けど、純粋な速さだけが勝敗を決めるわけじゃない。
「──ッ!?」
ペルソナが大きく腕を払うと、黒い仮面に向かって赤の絵の具が飛散した。反撃の隙を与えたらもうチャンスはやってこない、今決めるしかない。私の思いに応えるように、ペルソナが青、緑、と次々に色を重ねていく。辺り一面が花畑のように染まるころには、黒い仮面は見る影もないくらいカラフルで鮮やかな色合いになっていた。
「…何かと思えば目眩しか。それで時間稼ぎのつもりかい?」
「ふふん、聞いて驚け!私のペルソナは前衛向きじゃないから足止めすることしかできないんだよ!騙されたなゲーミングマスク!」
色とりどりの仮面に向かってステッキを突きつける。くだらない、と一蹴したゲーミングマスクは、自身に張りつく絵の具の感触を確かめていた。げ、っと思ったのとほぼ同時に「これも時間稼ぎか」図星をつかれた。
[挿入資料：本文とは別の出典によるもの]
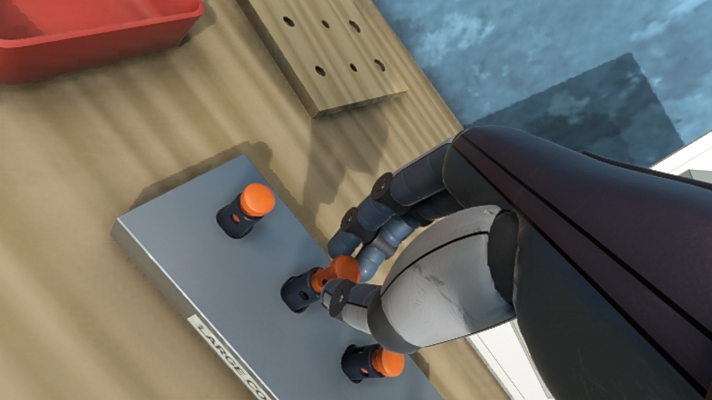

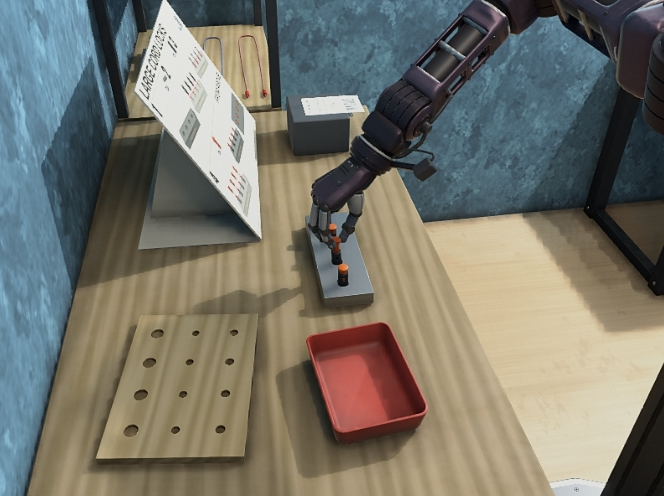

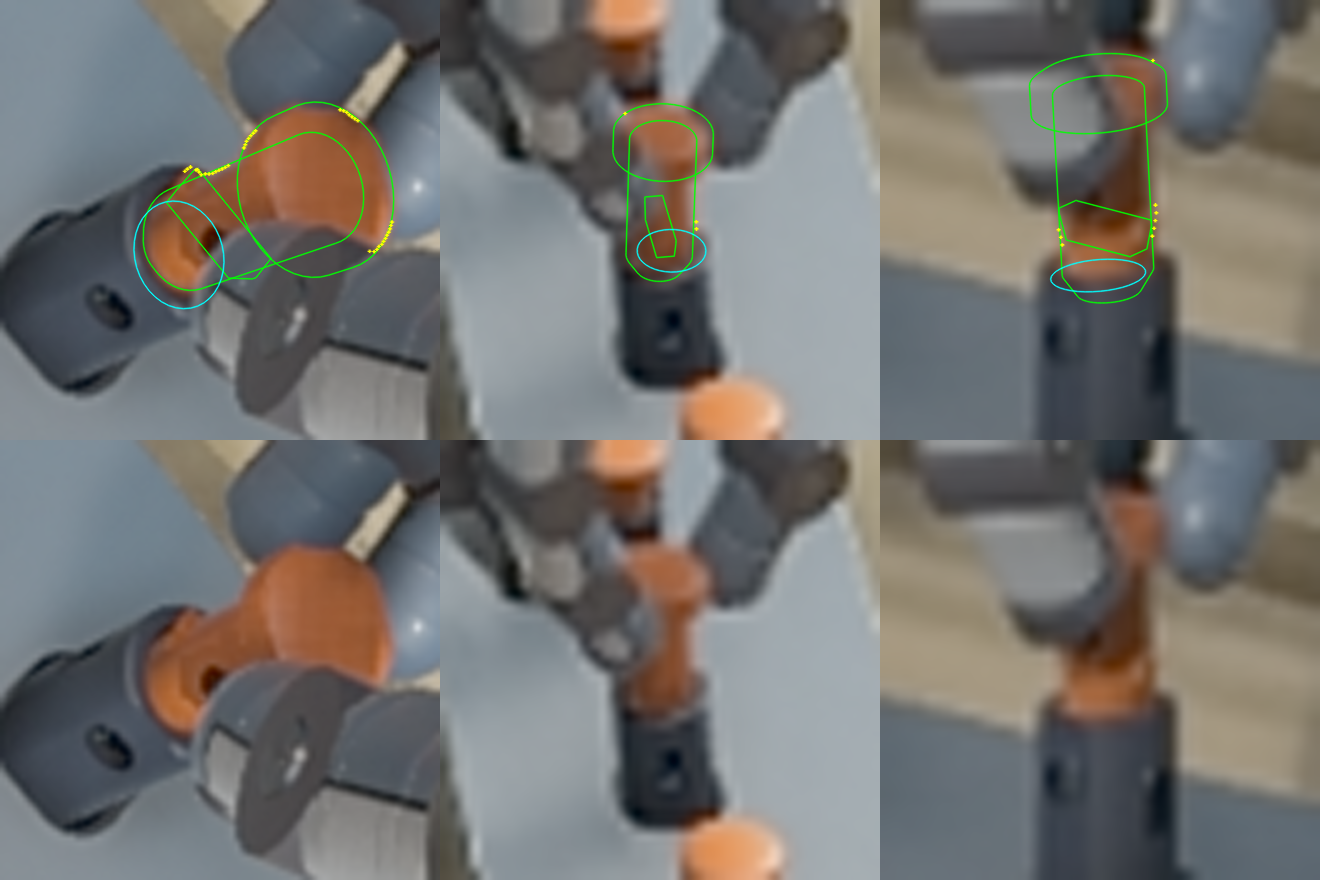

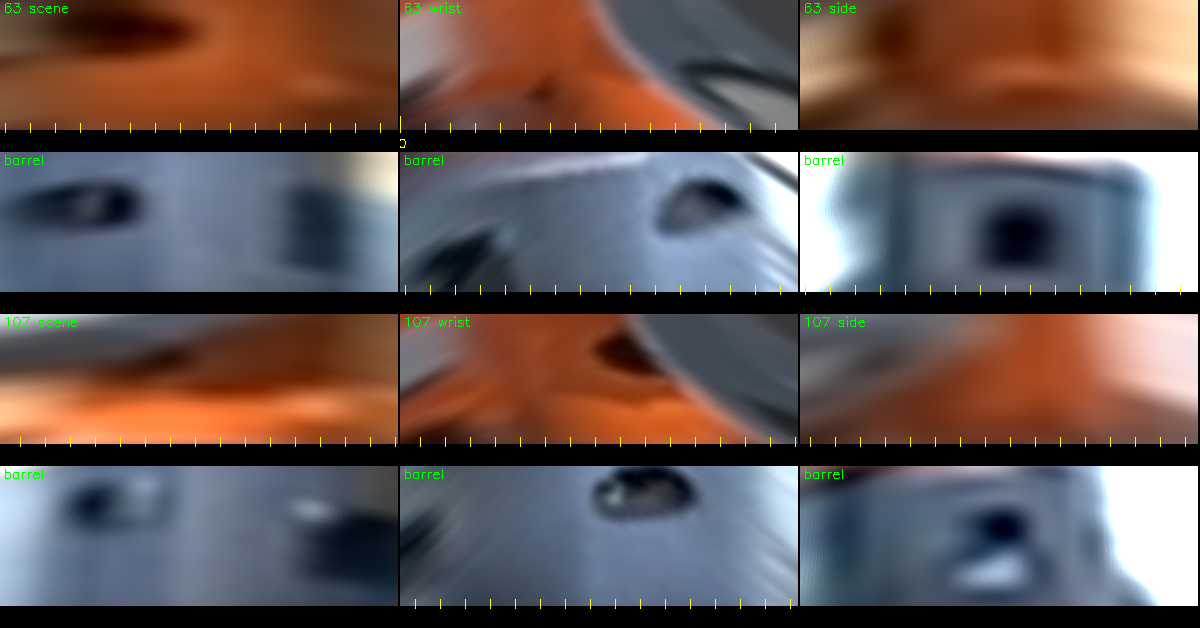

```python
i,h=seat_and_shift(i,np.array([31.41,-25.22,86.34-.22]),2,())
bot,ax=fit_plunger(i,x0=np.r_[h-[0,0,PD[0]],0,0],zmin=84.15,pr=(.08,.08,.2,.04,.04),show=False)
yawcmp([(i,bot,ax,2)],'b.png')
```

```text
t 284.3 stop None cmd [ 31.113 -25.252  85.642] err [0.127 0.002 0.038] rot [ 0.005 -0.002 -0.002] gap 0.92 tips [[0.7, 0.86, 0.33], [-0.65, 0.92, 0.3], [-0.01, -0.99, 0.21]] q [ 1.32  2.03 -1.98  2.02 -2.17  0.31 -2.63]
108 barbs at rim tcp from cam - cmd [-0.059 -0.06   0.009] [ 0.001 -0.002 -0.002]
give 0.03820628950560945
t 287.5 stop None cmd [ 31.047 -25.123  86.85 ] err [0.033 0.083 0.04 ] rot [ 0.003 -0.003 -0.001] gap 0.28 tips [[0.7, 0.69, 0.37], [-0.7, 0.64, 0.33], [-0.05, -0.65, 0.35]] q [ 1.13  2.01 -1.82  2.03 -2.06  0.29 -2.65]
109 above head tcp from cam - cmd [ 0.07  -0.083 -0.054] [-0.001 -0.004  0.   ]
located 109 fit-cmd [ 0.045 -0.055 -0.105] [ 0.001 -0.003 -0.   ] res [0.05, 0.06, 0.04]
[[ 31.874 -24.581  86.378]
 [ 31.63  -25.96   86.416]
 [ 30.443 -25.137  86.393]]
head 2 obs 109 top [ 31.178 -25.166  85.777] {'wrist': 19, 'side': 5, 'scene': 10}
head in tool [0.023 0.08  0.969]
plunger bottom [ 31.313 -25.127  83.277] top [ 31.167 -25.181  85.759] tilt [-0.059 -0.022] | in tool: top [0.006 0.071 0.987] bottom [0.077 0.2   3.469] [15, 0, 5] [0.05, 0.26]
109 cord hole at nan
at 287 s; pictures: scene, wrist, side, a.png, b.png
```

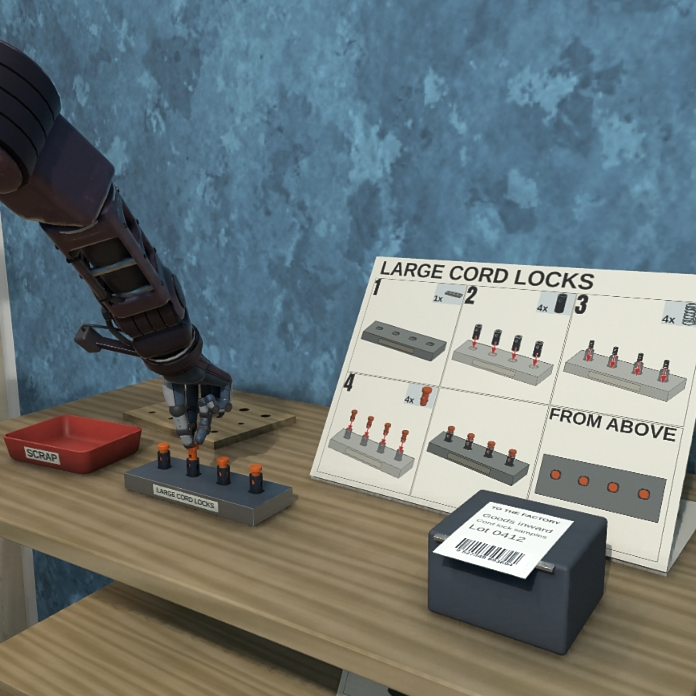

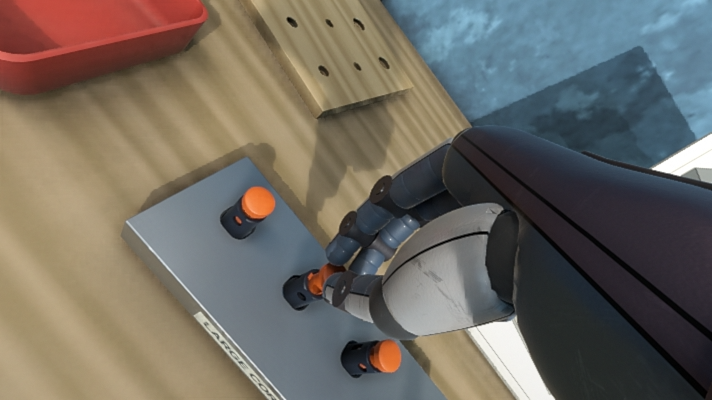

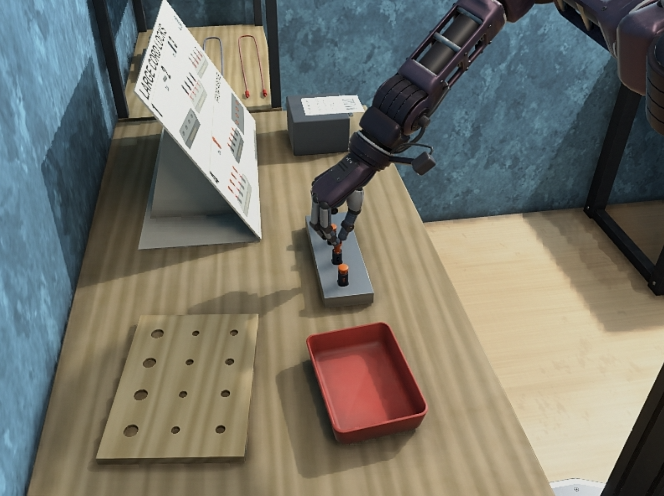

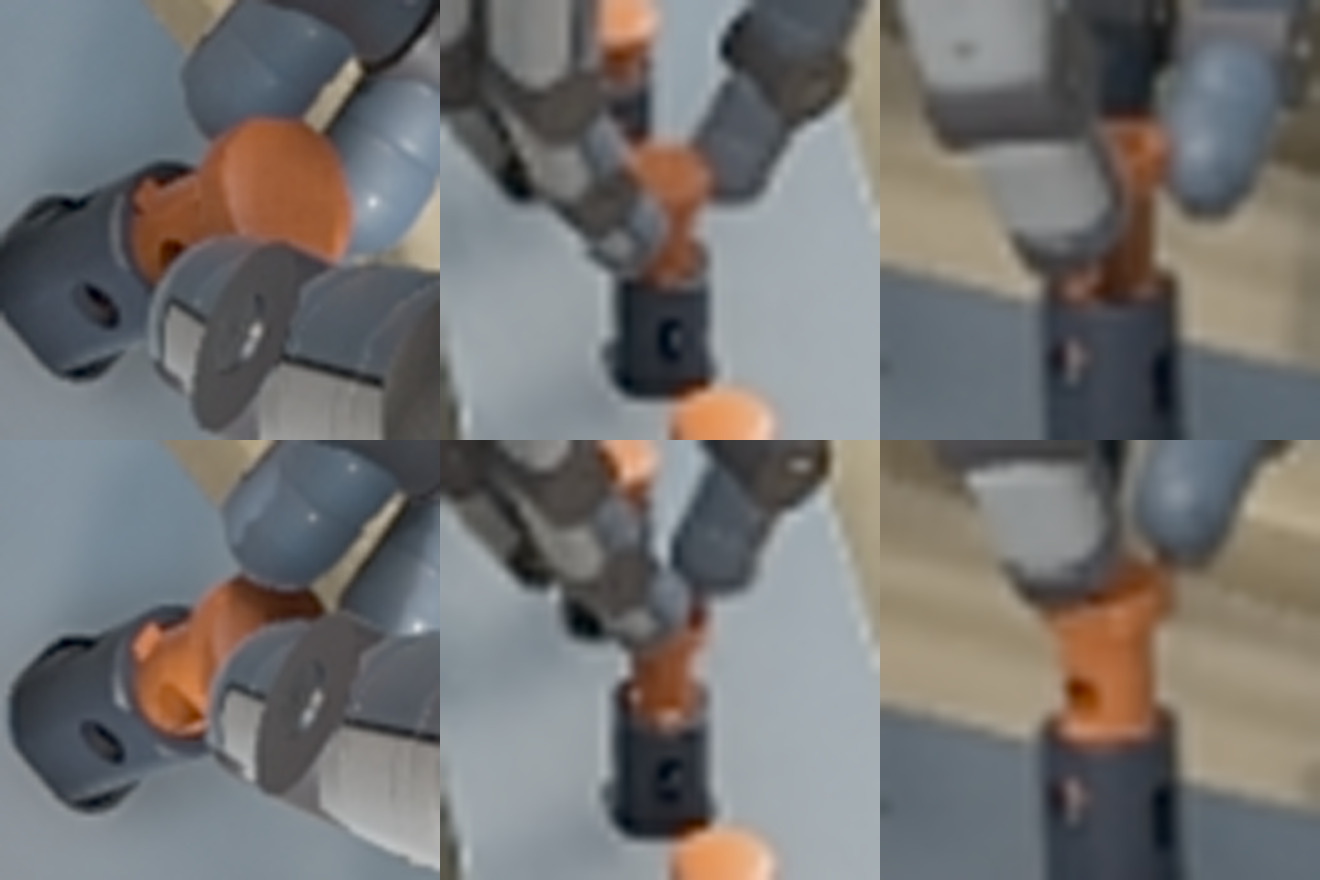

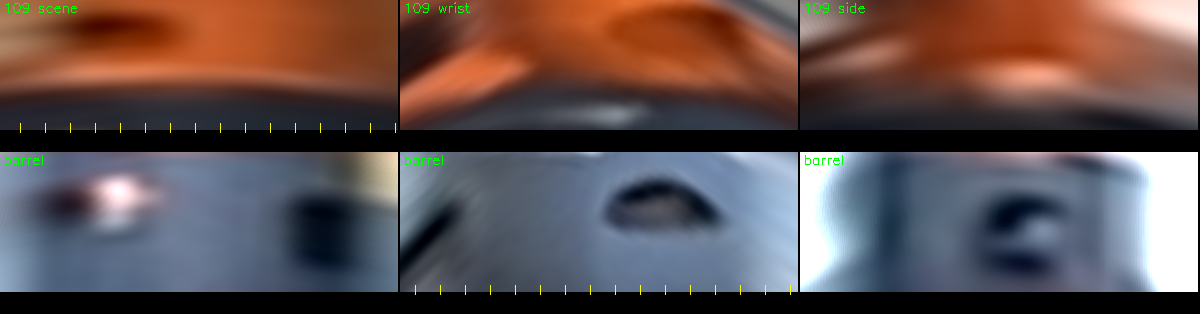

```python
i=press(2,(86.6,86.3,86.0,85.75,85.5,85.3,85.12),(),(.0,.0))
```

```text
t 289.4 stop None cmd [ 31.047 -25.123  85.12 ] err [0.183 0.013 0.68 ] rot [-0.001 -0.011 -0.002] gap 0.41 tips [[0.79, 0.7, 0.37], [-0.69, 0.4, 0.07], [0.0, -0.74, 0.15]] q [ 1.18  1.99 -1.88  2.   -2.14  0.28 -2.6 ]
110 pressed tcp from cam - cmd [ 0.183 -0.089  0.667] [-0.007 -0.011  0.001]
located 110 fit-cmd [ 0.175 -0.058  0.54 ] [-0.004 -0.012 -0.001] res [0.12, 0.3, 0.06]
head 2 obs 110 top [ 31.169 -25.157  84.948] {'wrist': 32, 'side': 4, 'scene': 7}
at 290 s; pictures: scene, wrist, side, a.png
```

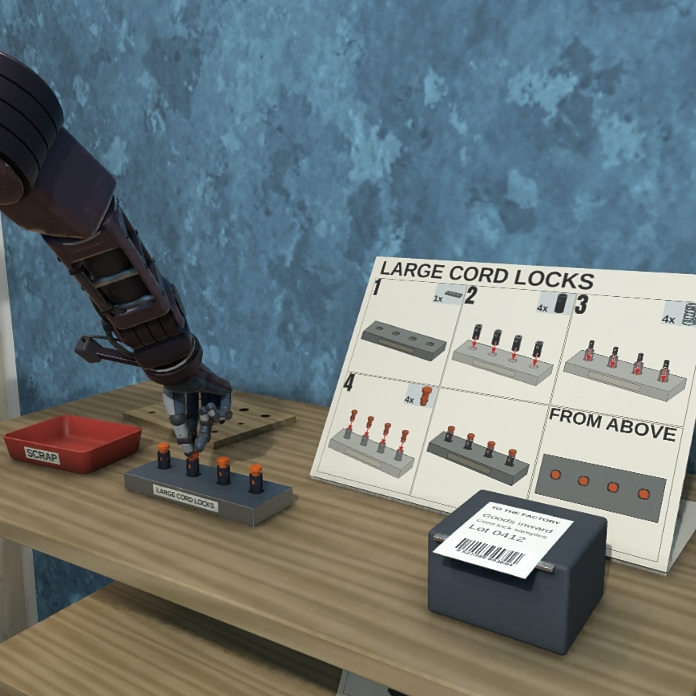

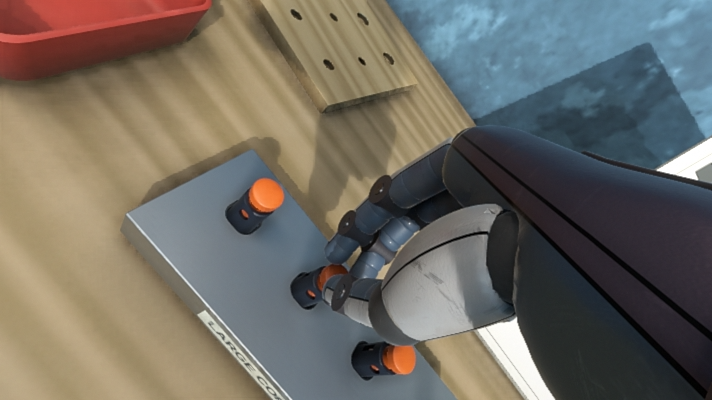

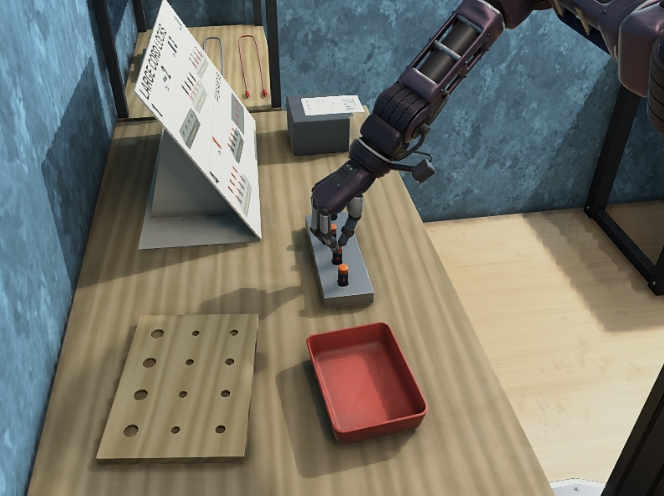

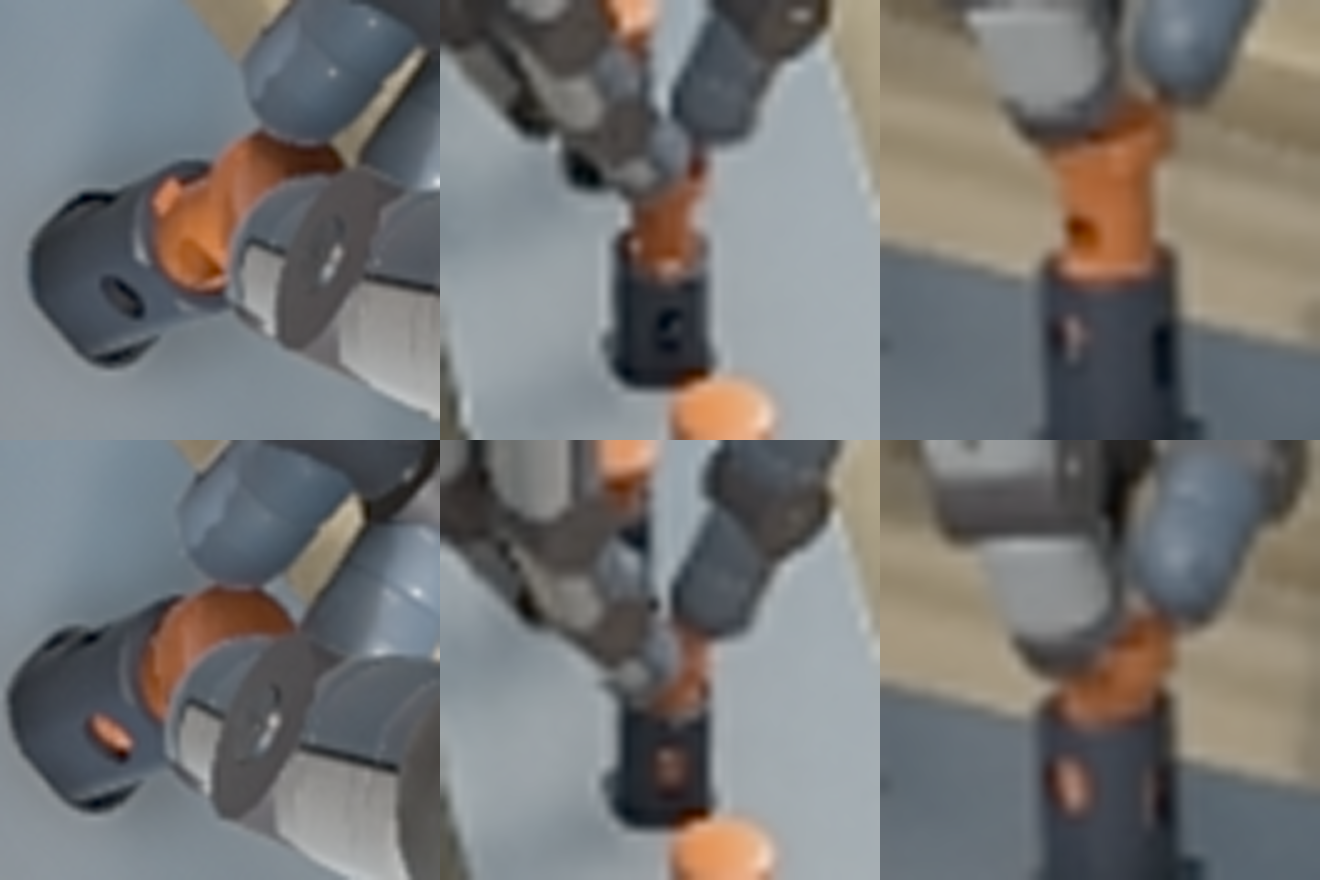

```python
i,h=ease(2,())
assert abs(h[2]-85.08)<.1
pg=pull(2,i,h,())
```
「絵の具は乾くと固まる、相手の動きを鈍くして逃げ出す寸法か。悪くないね」
さっきとは打って変わって冷静に分析する仮面野郎は「見事なハッタリだ」「知恵はあるようだね」「この絶望的な配色センス、痺れるね」と続けざまに私を貶していた。怖すぎる。情緒どうなってんのこの人。
「てか絶望的な配色センスじゃないし!色彩検定持ってるし!」
「資格とセンスは無関係だろ。資格があったってセンスがなきゃどうにもならない」
「……あんた絶対友達いないでしょ。ロジハラ?って言うんだよそれ」
「褒め言葉として受け取っておくよ」
すっかり落ち着きを取り戻したのか、はたまた頭がおかしいのかは知らないけど、ゲーミングマスクはところでさ、と流れをぶった切り、背後のペルソナを消した。
「ペルソナから察するに、君、絵を描くんだよね?」
「だったら何?」
話を逸らすな。とりあえず私に謝れ。そう言ってやりたかったのは山々だけど、続けられた言葉に絶句するしかなかった。